Джослин знала, каково покинутому отцом ребенку. Но конечно, все иначе, когда ребенок взрослый и живет отдельно. Аллегра имела полное право скучать по отцу, хотя иначе, нежели Сильвия. Сильвия теперь одна изо дня в день; Аллегре просто испортили Рождество. У нее больше нет настоящего дома. Праздники будут разрезаны пополам, словно грейпфрут.

Декабрь еще далеко, но, зная Аллегру, Джослин подозревала, что она об этом уже задумывалась. Рождество всегда столько значило для нее. В детстве она за несколько дней начинала терзать себя страхами: вдруг ей не понравятся подарки, вдруг ее желания останутся неуслышанными. По ночам Аллегра засыпала в слезах, предчувствуя разочарование. К рождественскому утру вся семья бывала сыта по горло.

На самом деле она никогда не просила чего-то редкого или дорогого – почему бы ее не порадовать? Завидев наконец подарки, Аллегра приходила в дикий восторг.

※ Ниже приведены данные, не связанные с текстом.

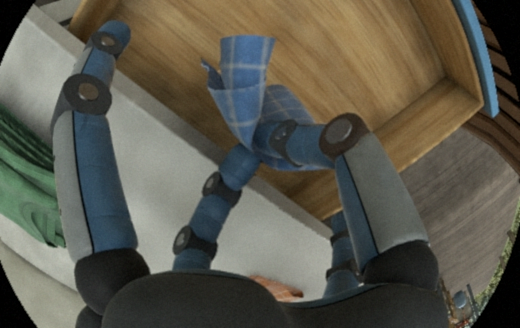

Она любила сюрпризы и, разорвав обертку, визжала от счастья, что бы ни было внутри. «Это мне? – спрашивала она, словно не могла поверить. – И это мне?»

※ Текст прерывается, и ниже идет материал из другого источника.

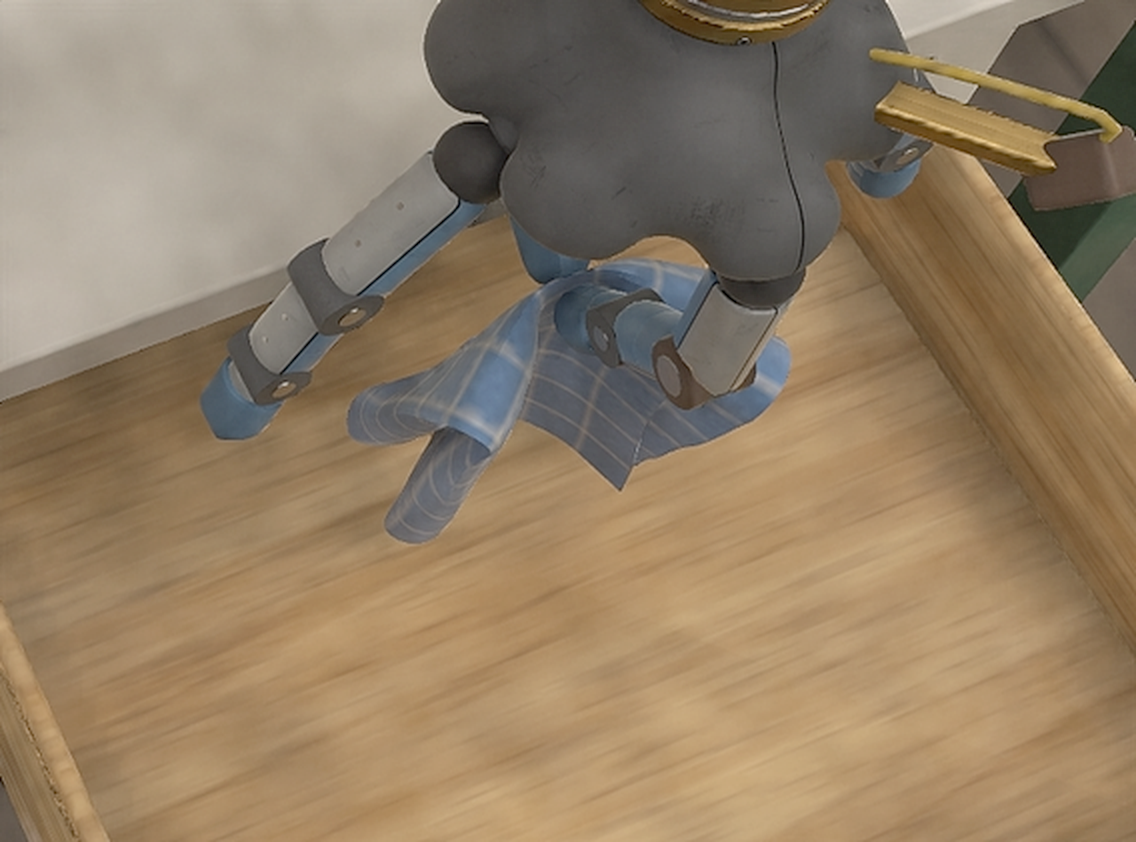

Каждый год ей давали некоторую сумму на подарки другим, и Аллегра тратила ее разумно, однако денег все равно никогда не хватало. Поэтому она стала добавлять свои поделки – рисунки для братьев, сшитые из картинок книжечки для родителей и Джослин, Пепельницы и игрушки. Камешки и сосновые шишки в блестках. Обложки и календари. Аллегра взрослела, и самодельные подарки вытесняли покупные. Художественного дара – она подчеркивала – у нее не было. Просто способности. Отец научил ее обращаться с электроинструментами, и в старших классах она выбрала не кулинарию, а ремесло. К тому времени Аллегра моделировала мебель и украшения. Тогда она и сделала стеклянный кофейный столик, куда Джослин только что поставила сумочку, – по всем меркам вполне приличный.

Теперь она продавала свои поделки в магазинах, через Интернет и на ремесленных ярмарках. В последнее время Аллегра выискивала на блошиных рынках сломанную бижутерию, треснувшие бусины и разбитые камеи, дробила их, а из полученных осколков делала мозаику, вроде рыбьей чешуи. Сильвия носила новый браслет – изящную цепочку из непарных сережек. Выглядело гораздо симпатичнее, чем может показаться, и подтверждало, что сердце у Аллегры чуткое – как всегда. Весь прошлый сочельник она вместе с рождественским хором обходила больницы и дома престарелых в Сан-Франциско, пела гимны вторым сопрано. У Сильвии над камином стояла ее фотография – в фиолетовой мантии и с горящей свечой. Серебряную рамку Аллегра сделала сама. Мадонна с пылающими щеками, глаза как зеркала.

– Второстепенные персонажи у Остен превосходные, – заметил Григг. – Не хуже, чем у Диккенса.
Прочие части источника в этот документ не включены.